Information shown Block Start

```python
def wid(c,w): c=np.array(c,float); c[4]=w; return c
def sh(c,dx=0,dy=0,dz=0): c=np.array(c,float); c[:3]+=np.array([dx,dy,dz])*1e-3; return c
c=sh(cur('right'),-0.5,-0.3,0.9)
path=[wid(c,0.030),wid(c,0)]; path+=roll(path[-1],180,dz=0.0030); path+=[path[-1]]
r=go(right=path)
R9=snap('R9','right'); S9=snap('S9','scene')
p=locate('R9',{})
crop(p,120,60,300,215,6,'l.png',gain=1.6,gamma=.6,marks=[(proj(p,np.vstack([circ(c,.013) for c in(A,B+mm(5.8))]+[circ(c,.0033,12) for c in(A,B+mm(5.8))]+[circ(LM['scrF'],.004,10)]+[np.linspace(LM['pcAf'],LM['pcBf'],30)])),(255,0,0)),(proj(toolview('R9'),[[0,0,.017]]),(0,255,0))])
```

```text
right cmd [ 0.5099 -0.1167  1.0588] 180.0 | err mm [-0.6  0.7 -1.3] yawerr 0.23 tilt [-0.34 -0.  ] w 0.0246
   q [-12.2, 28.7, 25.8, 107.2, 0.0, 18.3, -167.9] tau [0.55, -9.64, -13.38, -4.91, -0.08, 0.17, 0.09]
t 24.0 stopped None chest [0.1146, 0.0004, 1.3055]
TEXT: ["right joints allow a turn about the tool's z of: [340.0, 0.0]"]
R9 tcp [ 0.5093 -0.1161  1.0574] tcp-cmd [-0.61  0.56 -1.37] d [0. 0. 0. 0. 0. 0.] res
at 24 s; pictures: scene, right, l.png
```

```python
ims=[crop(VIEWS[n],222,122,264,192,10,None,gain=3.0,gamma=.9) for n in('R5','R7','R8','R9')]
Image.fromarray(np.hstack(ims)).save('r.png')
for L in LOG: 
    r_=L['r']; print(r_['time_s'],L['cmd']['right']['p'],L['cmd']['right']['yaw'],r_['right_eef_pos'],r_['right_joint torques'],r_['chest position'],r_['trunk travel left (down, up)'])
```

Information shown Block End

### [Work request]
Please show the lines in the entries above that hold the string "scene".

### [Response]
R9=snap('R9','right'); S9=snap('S9','scene')
at 24 s; pictures: scene, right, l.png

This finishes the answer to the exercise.